Тут в гостиную вбежал, еле переводя дух, дон Пако.

– Она здесь, здесь! – воскликнул он. – Наконец-то нам удалось найти ее.

– Кого?

– Сеньориту донью Асунсьон… Бедная милая девочка… У лестницы стоит… Не хочет подняться… Бедняжка еле жива!..

XXXII

Воцарилось гробовое молчание; все глаза устремились на дверь в глубине гостиной, где показалась донья Мария. Без слез, величественно и молча выражала она свою глубокую скорбь. Ее обычно бледное лицо приобрело пергаментный оттенок; морщины бороздами перерезали ее чело, сухие глаза то метали искры гнева, то горестно опускались долу. Но от величавого молчания сеньоры, от желтизны ее лица и внезапно появившихся морщин всеобщее внимание отвлекло другое, необычайное явление – волосы доньи Марии, в которых еще недавно лишь едва пробивалась седина, были сейчас совершенно белыми.

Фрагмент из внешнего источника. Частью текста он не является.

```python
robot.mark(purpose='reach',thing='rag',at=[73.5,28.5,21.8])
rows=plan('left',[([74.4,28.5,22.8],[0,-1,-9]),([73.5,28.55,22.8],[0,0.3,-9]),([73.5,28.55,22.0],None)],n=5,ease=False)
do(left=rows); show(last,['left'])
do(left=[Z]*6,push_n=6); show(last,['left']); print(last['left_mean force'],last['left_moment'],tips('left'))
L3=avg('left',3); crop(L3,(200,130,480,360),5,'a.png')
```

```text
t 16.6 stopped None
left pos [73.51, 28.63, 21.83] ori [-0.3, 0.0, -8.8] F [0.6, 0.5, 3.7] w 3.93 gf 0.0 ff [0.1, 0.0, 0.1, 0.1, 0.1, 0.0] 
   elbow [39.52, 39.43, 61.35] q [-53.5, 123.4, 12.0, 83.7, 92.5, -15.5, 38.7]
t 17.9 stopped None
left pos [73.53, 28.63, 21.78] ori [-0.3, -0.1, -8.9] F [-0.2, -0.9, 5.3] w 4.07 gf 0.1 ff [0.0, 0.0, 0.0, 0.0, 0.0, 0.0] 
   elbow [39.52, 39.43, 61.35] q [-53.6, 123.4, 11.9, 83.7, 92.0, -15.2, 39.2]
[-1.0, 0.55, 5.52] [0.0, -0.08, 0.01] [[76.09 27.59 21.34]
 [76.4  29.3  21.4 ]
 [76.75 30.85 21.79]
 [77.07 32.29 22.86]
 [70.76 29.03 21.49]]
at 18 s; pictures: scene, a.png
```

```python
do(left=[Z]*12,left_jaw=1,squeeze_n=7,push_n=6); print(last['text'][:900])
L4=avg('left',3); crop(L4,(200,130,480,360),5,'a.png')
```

– Она здесь, – повторила донья Мария глухим шепотом.

– Ты откажешься принять ее? – с волнением спросила маркиза, угадывая мысли доньи Марии.

– Нет… пусть войдет, – сказала мать с твердой решимостью. – Я хочу увидеть ту, которая была моей дочерью… Это вы нашли ее? Она была одна?

– Да, сеньора, одна! – ответил, всхлипывая, дон Пако. – И в каком ужасном, жалком виде! Платье на ней разорвано, ее чудесная головка изранена, голос и весь вид говорят о тяжком раскаянии. Она не хочет подняться наверх и лежит без сил, в полном изнеможении на ступеньках лестницы.

– Пусть войдет, – подтвердила маркиза. – Для несчастной начинается искупление грехов. Мария, забудь прежнюю строгость, настало время для снисходительности. Прими свою дочь, и если она умерла для света, то не перестала существовать для тебя.

– Уйдем, не будем лишними свидетелями ее позора, – сказал Вальенте.

– Нет, пусть все останутся на месте.

– Сеньор дон Франсиско, – сказала донья Мария, обращаясь к учителю, – приведите Асунсьон.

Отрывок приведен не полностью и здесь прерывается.